Frente a la perspectiva humanista antropocentrada, el Papa Francisco recuerda que todo está interrelacionado. «No está de más insistir en que todo está conectado. El tiempo y el espacio no son independientes entre sí, y ni siquiera los átomos o las partículas subatómicas se pueden considerar por separado. Así como los distintos componentes del planeta –físicos, químicos y biológicos– están relacionados entre sí, también las especies vivas conforman una red que nunca terminamos de reconocer y comprender. Buena parte de nuestra información genética se comparte con muchos seres vivos. Por eso, los conocimientos fragmentarios y aislados pueden convertirse en una forma de ignorancia si se resisten a integrarse en una visión más amplia de la realidad» (LlS,138).
Y por eso, añade, los conocimientos fragmentarios y aislados, que no entiendan la Realidad como este todo conectado, pueden convertirse en una forma de ignorancia y, añadimos nosotros, en un auténtico peligro. Este es el verdadero problema.
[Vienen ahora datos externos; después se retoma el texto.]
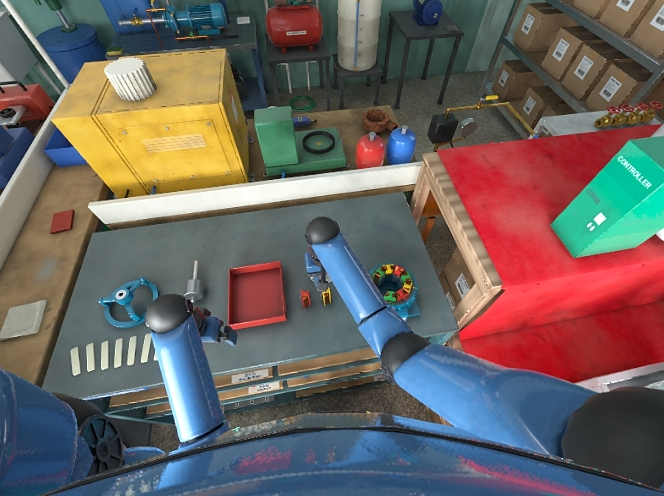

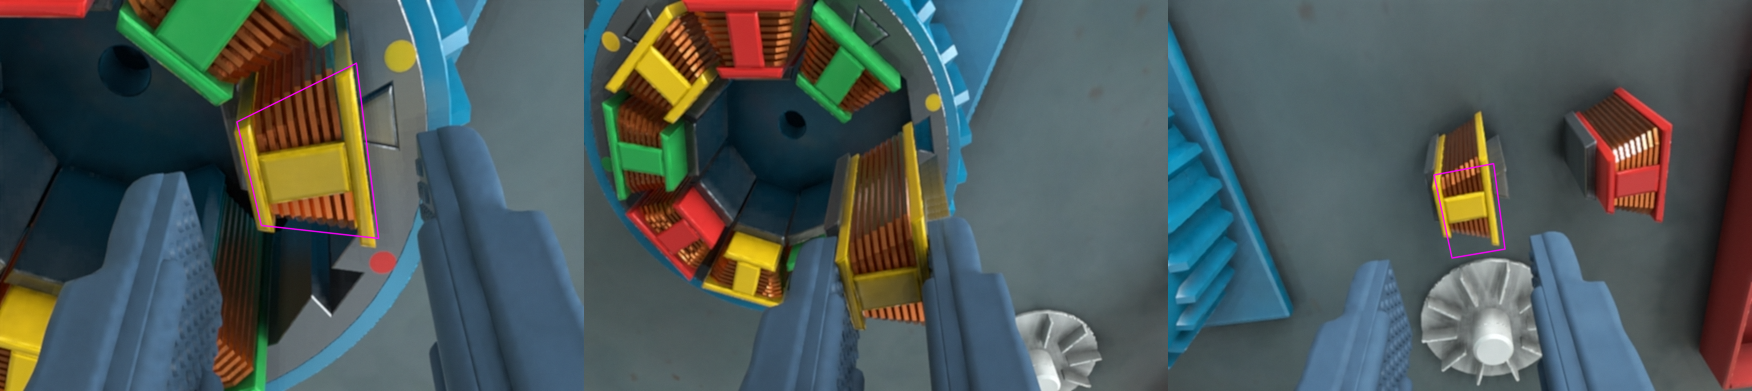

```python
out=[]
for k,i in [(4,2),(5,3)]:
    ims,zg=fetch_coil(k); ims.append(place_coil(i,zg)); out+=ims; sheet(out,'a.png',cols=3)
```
Cambio climático, pérdida de la biodiversidad, cultura de la rapidación (LlS, 18) y cultura del rechazo, problemas de falta de agua, realidades que nos hieren a nosotros como personas, a la tierra como la casa común que habitamos y a Dios como Creador, todo esto son las consecuencias desastrosas y terribles, desde luego, pero consecuencias al fin y al cabo, y por tanto, posteriores a la causa primera: la aceptación acrítica del mito moderno del progreso sin límites.
¿Necesitamos soluciones? Por supuesto que sí. Pero las soluciones no vendrán ni pueden venir de allá donde vienen los mismos problemas. Como afirma el Papa Francisco, se pretende solucionar con actividad humana los problemas que han sido causados por la misma actividad humana. Hay un exceso de intervención humana en todo, y muy especialmente en el ámbito de la naturaleza. La ciencia moderna fracciona y divide (no se si es casual que la palabra diablo, etimológicamente provenga del griego diabolos, literalmente aquel que separa, que divide, que pone conflicto entre dos partes, algo así como el conflicto que hay entre el hombre moderno y todo lo que le rodea: naturaleza, prójimo, Dios...). Esta misma ciencia que analiza (etimológicamente la palabra análisis es similar a la anterior, pues vendría a ser algo así como descomponer el tot en infinidad de partes), tampoco parece que pueda, metodológicamente, aportar la mejor solución a un problema que únicamente puede ser tratado de manera integral, cosmoteándrica.
¿Qué podemos hacer, entonces, además de rezar? La única solución pasaría por resituar al ser humano en su lugar en el mundo, en esa posición intermedia entre Dios y la Creación que es la que le corresponde, siendo conscientes de que no somos ni unos simios desarrollados (mito moderno) ni unos ángeles caidos (visión exclusivamente religiosa), pues cualquiera de estas dos opciones, menoscabaría nuestra parte humana o nuestra parte divina. Es, por tanto, imprescindible, un retorno a la pobreza franciscana (la que proponen el Santo y el Papa) en todos los sentidos, el material y el espiritual. Hemos de hacernos pobres, negarnos en todo aquello que la soberbia del antropocentrismo moderno nos ha hecho creer que poseíamos. Nuestro papel en el mundo ha de volver a ser el de unos jardineros pobres y sencillos que cuidan de la Creación y que colaboran con Dios para mantenerla y perfeccionarla. Sólo eso y a la vez, todo eso. Opción clara y radical: la transformación -metanoia- completa que nos propone Jesucristo en los Evangelios: dejálo todo y sígueme (Mt 10,25). Únicamente así, transformándonos a nosotros mismos radicalmente -es decir, desde la raíz- podremos volver a instaurar las relaciones armoniosas que quizá alguna vez presidieron el mundo.